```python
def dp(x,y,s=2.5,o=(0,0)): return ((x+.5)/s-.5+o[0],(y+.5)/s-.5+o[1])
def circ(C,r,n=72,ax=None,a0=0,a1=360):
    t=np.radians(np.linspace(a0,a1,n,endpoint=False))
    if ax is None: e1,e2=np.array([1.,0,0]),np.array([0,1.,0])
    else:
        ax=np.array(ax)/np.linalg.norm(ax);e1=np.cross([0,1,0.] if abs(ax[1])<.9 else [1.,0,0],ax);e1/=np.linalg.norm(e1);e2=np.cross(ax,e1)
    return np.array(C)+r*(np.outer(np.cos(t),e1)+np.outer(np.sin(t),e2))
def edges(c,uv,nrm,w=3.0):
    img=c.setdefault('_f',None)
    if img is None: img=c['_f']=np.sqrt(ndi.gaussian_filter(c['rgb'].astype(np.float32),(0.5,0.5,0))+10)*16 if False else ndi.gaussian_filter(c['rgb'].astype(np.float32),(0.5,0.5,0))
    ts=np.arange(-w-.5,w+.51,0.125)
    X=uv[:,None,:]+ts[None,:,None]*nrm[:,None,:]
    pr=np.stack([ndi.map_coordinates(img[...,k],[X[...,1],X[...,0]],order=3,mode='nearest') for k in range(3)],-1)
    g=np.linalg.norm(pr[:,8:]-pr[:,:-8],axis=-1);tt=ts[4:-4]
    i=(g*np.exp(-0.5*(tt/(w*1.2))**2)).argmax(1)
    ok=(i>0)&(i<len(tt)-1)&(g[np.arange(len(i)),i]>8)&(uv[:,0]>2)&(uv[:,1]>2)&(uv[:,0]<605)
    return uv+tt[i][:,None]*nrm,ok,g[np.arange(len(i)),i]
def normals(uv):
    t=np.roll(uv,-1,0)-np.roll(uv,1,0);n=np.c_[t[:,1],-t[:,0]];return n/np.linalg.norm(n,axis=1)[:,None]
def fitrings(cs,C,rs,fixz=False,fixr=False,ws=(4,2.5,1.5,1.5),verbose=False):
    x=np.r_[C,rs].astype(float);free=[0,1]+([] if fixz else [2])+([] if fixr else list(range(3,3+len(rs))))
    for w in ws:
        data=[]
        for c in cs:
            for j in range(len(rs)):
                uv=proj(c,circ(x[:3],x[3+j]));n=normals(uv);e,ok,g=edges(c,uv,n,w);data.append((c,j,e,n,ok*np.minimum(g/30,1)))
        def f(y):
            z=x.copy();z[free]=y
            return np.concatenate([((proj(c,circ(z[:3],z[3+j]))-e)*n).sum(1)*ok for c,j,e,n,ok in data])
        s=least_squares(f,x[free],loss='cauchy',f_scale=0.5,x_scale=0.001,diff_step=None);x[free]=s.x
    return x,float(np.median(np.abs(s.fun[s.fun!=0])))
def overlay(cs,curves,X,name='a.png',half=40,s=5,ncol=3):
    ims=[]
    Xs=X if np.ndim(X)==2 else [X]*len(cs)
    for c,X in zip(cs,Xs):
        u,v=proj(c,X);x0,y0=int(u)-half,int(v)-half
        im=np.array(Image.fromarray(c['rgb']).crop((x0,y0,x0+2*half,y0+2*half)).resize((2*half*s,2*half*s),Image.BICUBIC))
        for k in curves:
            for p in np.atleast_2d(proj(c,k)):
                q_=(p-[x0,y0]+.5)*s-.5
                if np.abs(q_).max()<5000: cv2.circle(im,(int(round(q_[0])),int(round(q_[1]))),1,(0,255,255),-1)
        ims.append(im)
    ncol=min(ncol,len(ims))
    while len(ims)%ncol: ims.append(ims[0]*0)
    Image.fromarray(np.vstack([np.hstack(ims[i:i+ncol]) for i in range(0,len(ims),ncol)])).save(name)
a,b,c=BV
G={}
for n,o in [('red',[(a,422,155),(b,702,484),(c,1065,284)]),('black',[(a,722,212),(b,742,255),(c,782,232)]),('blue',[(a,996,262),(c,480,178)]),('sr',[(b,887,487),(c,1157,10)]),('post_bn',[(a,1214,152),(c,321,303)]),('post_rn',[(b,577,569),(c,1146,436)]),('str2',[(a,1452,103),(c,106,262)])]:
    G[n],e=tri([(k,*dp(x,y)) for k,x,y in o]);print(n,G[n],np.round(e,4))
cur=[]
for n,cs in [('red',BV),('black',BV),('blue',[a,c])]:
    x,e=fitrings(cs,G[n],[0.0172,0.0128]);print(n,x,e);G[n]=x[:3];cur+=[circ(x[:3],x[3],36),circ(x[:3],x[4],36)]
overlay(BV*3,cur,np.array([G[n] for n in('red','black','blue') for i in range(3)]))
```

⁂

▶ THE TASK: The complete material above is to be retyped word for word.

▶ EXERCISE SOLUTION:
```python
def dp(x,y,s=2.5,o=(0,0)): return ((x+.5)/s-.5+o[0],(y+.5)/s-.5+o[1])
def circ(C,r,n=72,ax=None,a0=0,a1=360):
    t=np.radians(np.linspace(a0,a1,n,endpoint=False))
    if ax is None: e1,e2=np.array([1.,0,0]),np.array([0,1.,0])
    else:
        ax=np.array(ax)/np.linalg.norm(ax);e1=np.cross([0,1,0.] if abs(ax[1])<.9 else [1.,0,0],ax);e1/=np.linalg.norm(e1);e2=np.cross(ax,e1)
    return np.array(C)+r*(np.outer(np.cos(t),e1)+np.outer(np.sin(t),e2))
def edges(c,uv,nrm,w=3.0):
    img=c.setdefault('_f',None)
    if img is None: img=c['_f']=np.sqrt(ndi.gaussian_filter(c['rgb'].astype(np.float32),(0.5,0.5,0))+10)*16 if False else ndi.gaussian_filter(c['rgb'].astype(np.float32),(0.5,0.5,0))
    ts=np.arange(-w-.5,w+.51,0.125)
    X=uv[:,None,:]+ts[None,:,None]*nrm[:,None,:]
    pr=np.stack([ndi.map_coordinates(img[...,k],[X[...,1],X[...,0]],order=3,mode='nearest') for k in range(3)],-1)
    g=np.linalg.norm(pr[:,8:]-pr[:,:-8],axis=-1);tt=ts[4:-4]
    i=(g*np.exp(-0.5*(tt/(w*1.2))**2)).argmax(1)
    ok=(i>0)&(i<len(tt)-1)&(g[np.arange(len(i)),i]>8)&(uv[:,0]>2)&(uv[:,1]>2)&(uv[:,0]<605)
    return uv+tt[i][:,None]*nrm,ok,g[np.arange(len(i)),i]
def normals(uv):
    t=np.roll(uv,-1,0)-np.roll(uv,1,0);n=np.c_[t[:,1],-t[:,0]];return n/np.linalg.norm(n,axis=1)[:,None]
def fitrings(cs,C,rs,fixz=False,fixr=False,ws=(4,2.5,1.5,1.5),verbose=False):
    x=np.r_[C,rs].astype(float);free=[0,1]+([] if fixz else [2])+([] if fixr else list(range(3,3+len(rs))))
    for w in ws:
        data=[]
        for c in cs:
            for j in range(len(rs)):
                uv=proj(c,circ(x[:3],x[3+j]));n=normals(uv);e,ok,g=edges(c,uv,n,w);data.append((c,j,e,n,ok*np.minimum(g/30,1)))
        def f(y):
            z=x.copy();z[free]=y
            return np.concatenate([((proj(c,circ(z[:3],z[3+j]))-e)*n).sum(1)*ok for c,j,e,n,ok in data])
        s=least_squares(f,x[free],loss='cauchy',f_scale=0.5,x_scale=0.001,diff_step=None);x[free]=s.x
    return x,float(np.median(np.abs(s.fun[s.fun!=0])))
def overlay(cs,curves,X,name='a.png',half=40,s=5,ncol=3):
    ims=[]
    Xs=X if np.ndim(X)==2 else [X]*len(cs)
    for c,X in zip(cs,Xs):
        u,v=proj(c,X);x0,y0=int(u)-half,int(v)-half
        im=np.array(Image.fromarray(c['rgb']).crop((x0,y0,x0+2*half,y0+2*half)).resize((2*half*s,2*half*s),Image.BICUBIC))
        for k in curves:
            for p in np.atleast_2d(proj(c,k)):
                q_=(p-[x0,y0]+.5)*s-.5
                if np.abs(q_).max()<5000: cv2.circle(im,(int(round(q_[0])),int(round(q_[1]))),1,(0,255,255),-1)
        ims.append(im)
    ncol=min(ncol,len(ims))
    while len(ims)%ncol: ims.append(ims[0]*0)
    Image.fromarray(np.vstack([np.hstack(ims[i:i+ncol]) for i in range(0,len(ims),ncol)])).save(name)
a,b,c=BV
G={}
for n,o in [('red',[(a,422,155),(b,702,484),(c,1065,284)]),('black',[(a,722,212),(b,742,255),(c,782,232)]),('blue',[(a,996,262),(c,480,178)]),('sr',[(b,887,487),(c,1157,10)]),('post_bn',[(a,1214,152),(c,321,303)]),('post_rn',[(b,577,569),(c,1146,436)]),('str2',[(a,1452,103),(c,106,262)])]:
    G[n],e=tri([(k,*dp(x,y)) for k,x,y in o]);print(n,G[n],np.round(e,4))
cur=[]
for n,cs in [('red',BV),('black',BV),('blue',[a,c])]:
    x,e=fitrings(cs,G[n],[0.0172,0.0128]);print(n,x,e);G[n]=x[:3];cur+=[circ(x[:3],x[3],36),circ(x[:3],x[4],36)]
overlay(BV*3,cur,np.array([G[n] for n in('red','black','blue') for i in range(3)]))
```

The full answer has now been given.